Бетани почувствовала себя неловко: Эштон считал, что Генри, как и он, будет прекрасно разбираться в лошадях, но Дориан строил совсем иные планы, наводил справки в Англии, отыскивая учителей.
— Пони продали, Эштон. Дориан считает, что мальчику еще рано садиться на лошадь.
В его глазах читалось возмущение.
— Черт возьми, Бетани. Кто, в конце концов, воспитывает мальчика?
— Ты и я. Но надо же понимать — Дориан опекун Генри…
— И может дать ему то, чего не могу я?
Бетани поморщилась.
— Я этого не говорила.
— Но постоянно демонстрируешь во время прогулок по городу, обряжая его в бархатный английский костюмчик, купленный у английских спекулянтов, с восторгом рассказываешь мисс Абигайль об оловянных солдатиках, подаренных ему Дорианом. Он наверняка уже сообщил мальчику, что его отец нищий?
Бетани рассердилась.
— Ты все потерял, Эштон, став мятежником.
— Не серди меня, Бетани. Уверен, тебе хотелось бы забыть, что ты моя жена, а Генри — сын, и у меня есть полное право забрать его, когда захочу.
— Тебе, может быть, безразлична моя судьба, Эштон, но не говори, что желаешь Генри жить в бедности.
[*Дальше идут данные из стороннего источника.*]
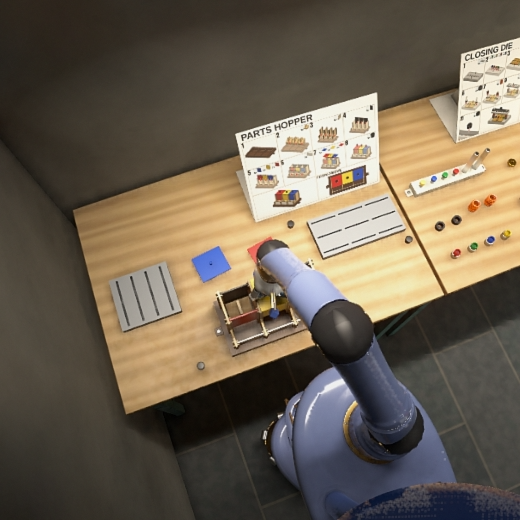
Он смерил ее с головы до ног долгим, изучающим взглядом. Бетани опустила глаза, увидев, как сжимаются и разжимаются его кулаки.
— Не серди меня, Бетани, — и, резко повернувшись, ушел. Она смотрела ему вслед, поглаживая яблоко, к своему удивлению, совсем не рассердившись, а продолжая глядеть на удалявшуюся высокую фигуру, пока не мелькнула совсем нелепая мысль.
«О Боже, я все еще его люблю».
Глава 19
Лето 1777 года заканчивалось на грустной и томительной ноте: опадавшие листья шиповника уносились ветром по неспокойным военным полям, сиротливые, голые плоды красовались последние дни — до осенних холодов и дождей; все больше людей покидало оккупированный остров Эквиднек, но некоторые возвращались назад. Племянник Гуди Хаас, Питер, оправившийся после первого ранения, снова записался в армию и теперь вернулся домой во второй раз, но уже без ноги; из его мрачных рассказов люди узнали, что англичане разбили патриотов в сражении на Брэндиуайне, конгресс покинул Филадельфию, Йорк, город на юге штата Пенсильвания, стал временной и неспокойной столицей Соединенных Штатов.
Но в октябре патриоты несколько приободрились. Запыхавшийся Джимми Милликен ворвался в класс, где Бетани проводила урок, и, торопясь передать своим товарищам важное сообщение, вручил ей смятую газету.
— Эту газету привез мой дядя Тэд из самого Нью-Йорка — мы победили «красные мундиры»! И погнали до самого Гудзона!